Metro — Seorang pegawai Dinas Pekerjaan Umum dan Tata Ruang (PUTR) Kota Metro berinisial S ditemukan dalam kondisi kritis di kamar mandi lantai atas kantor setempat, Senin, 4 Mei 2026, sekitar pukul 16.00 WIB. Korban ditemukan tergeletak bersimbah darah dan langsung dievakuasi ke rumah sakit untuk mendapatkan penanganan medis intensif.
Berdasarkan informasi yang dihimpun di lokasi kejadian, peristiwa tersebut pertama kali menimbulkan kecurigaan setelah istri korban berulang kali mencoba menghubungi suaminya sejak sekitar pukul 13.00 WIB. Namun, panggilan telepon yang dilakukan tidak kunjung mendapat respons.
Salah seorang sumber di lokasi menyebutkan bahwa telepon genggam korban ditemukan berada di atas meja kerjanya, sementara korban tidak diketahui keberadaannya.
“HP korban tergeletak di atas meja, tapi orangnya tidak ada. Kami juga tidak berani mengangkat teleponnya,” ujar sumber yang enggan disebutkan identitasnya.
Kecurigaan semakin muncul ketika jam kerja usai dan istri korban masih menunggu di area parkir kantor untuk menjemput suaminya.
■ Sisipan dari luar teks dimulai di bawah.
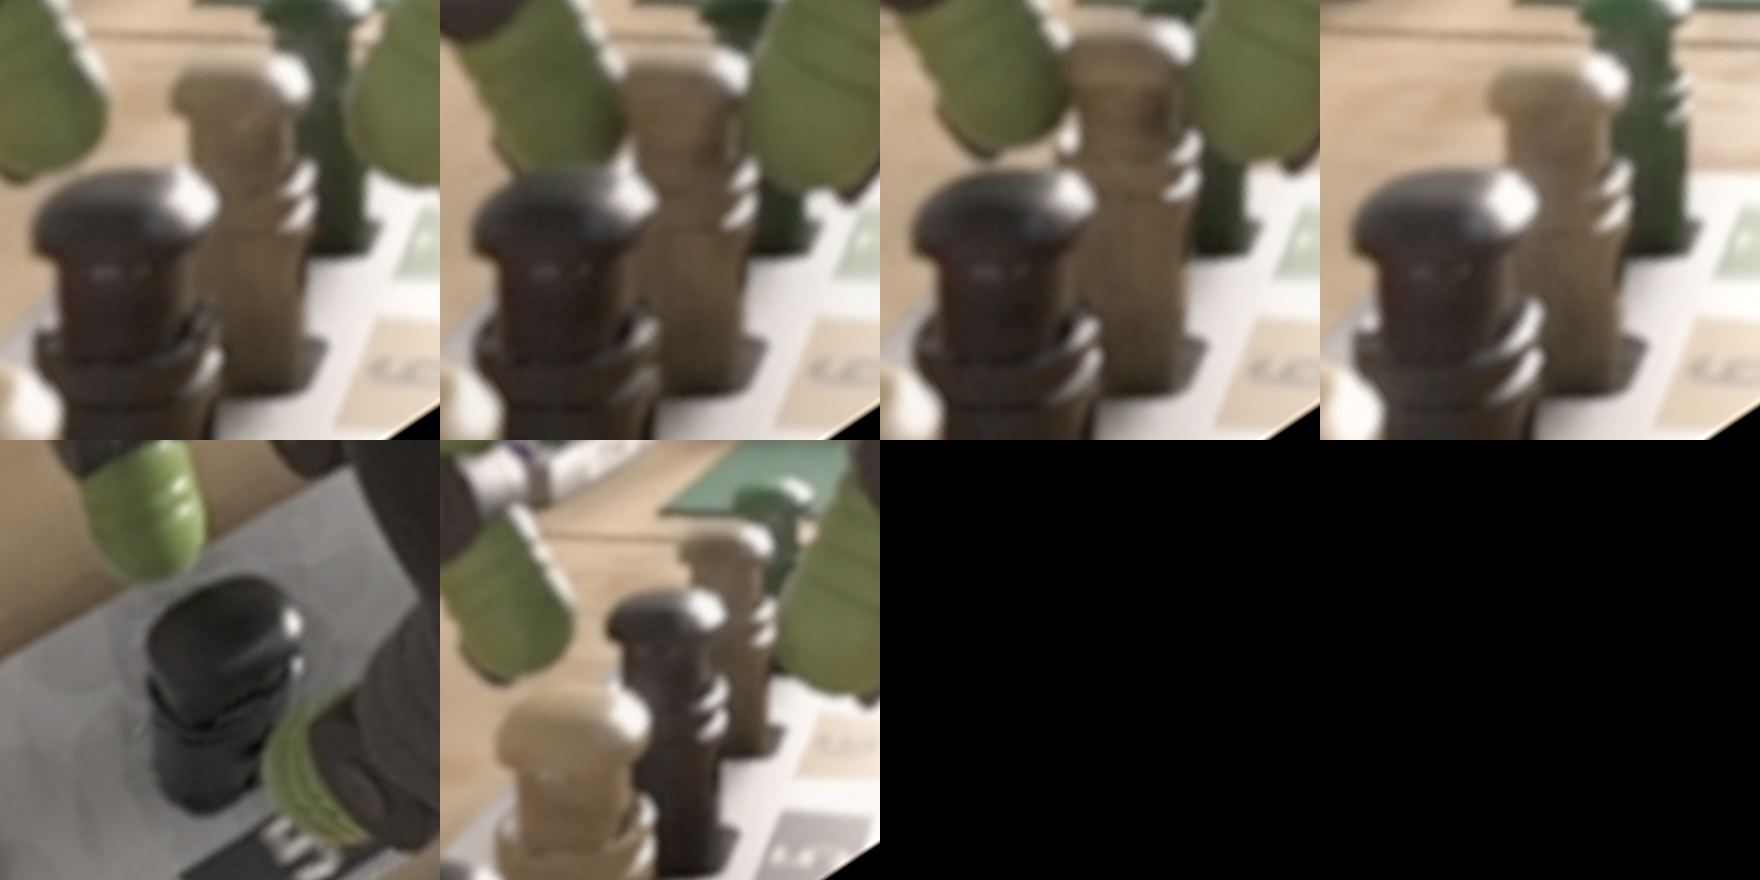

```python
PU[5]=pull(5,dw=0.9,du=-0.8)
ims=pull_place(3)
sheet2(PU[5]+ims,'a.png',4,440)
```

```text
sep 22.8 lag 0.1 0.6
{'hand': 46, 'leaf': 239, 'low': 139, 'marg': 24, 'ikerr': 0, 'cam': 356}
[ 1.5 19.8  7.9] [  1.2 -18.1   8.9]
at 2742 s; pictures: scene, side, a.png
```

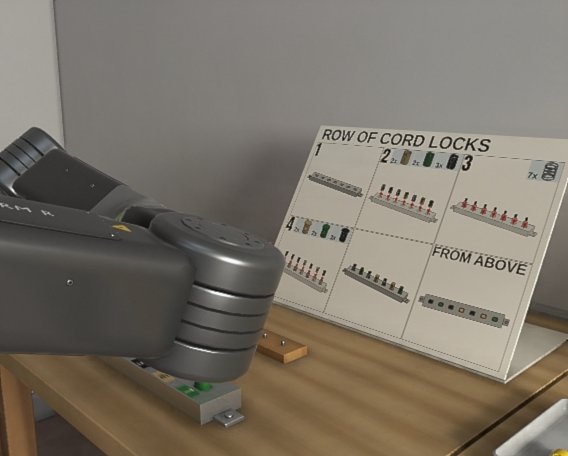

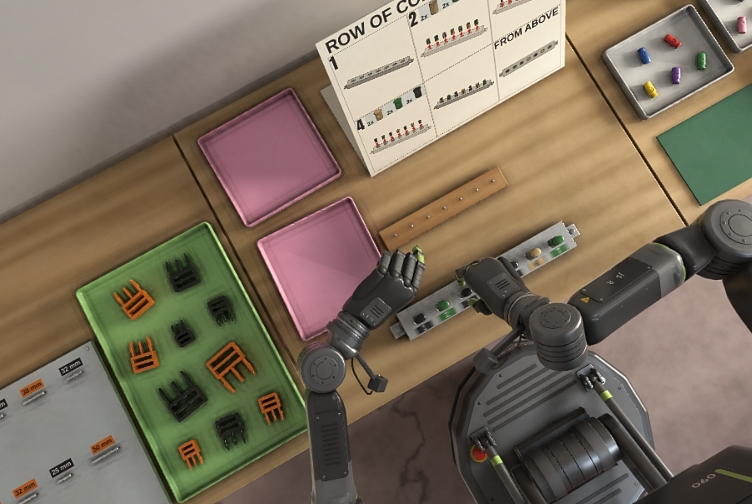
Sejumlah pegawai kemudian berinisiatif melakukan pencarian ke beberapa ruangan di lingkungan kantor, namun korban belum juga ditemukan.
Pencarian kemudian dilanjutkan dengan memeriksa rekaman CCTV kantor. Dari hasil rekaman, korban diketahui sempat berjalan menuju lantai atas sekitar pukul 09.30 WIB.
Berbekal petunjuk tersebut, para pegawai menuju lantai atas dan mendapati salah satu pintu kamar mandi dalam keadaan tertutup. Karena merasa curiga, pintu akhirnya didobrak dan korban ditemukan dalam kondisi kritis dengan banyak darah di sekitar lokasi.
Hingga kini, aparat kepolisian masih melakukan penyelidikan guna mengetahui penyebab pasti peristiwa tersebut. Belum ada keterangan resmi terkait dugaan motif maupun kondisi terkini korban.
Kapolres Metro AKBP Hangga Utama Darmawan, SIK yang di wakili Kasat Reskrim IPTU Rizky Dwi Cahyo mengimbau masyarakat untuk tidak berspekulasi sebelum hasil penyelidikan selesai dilakukan.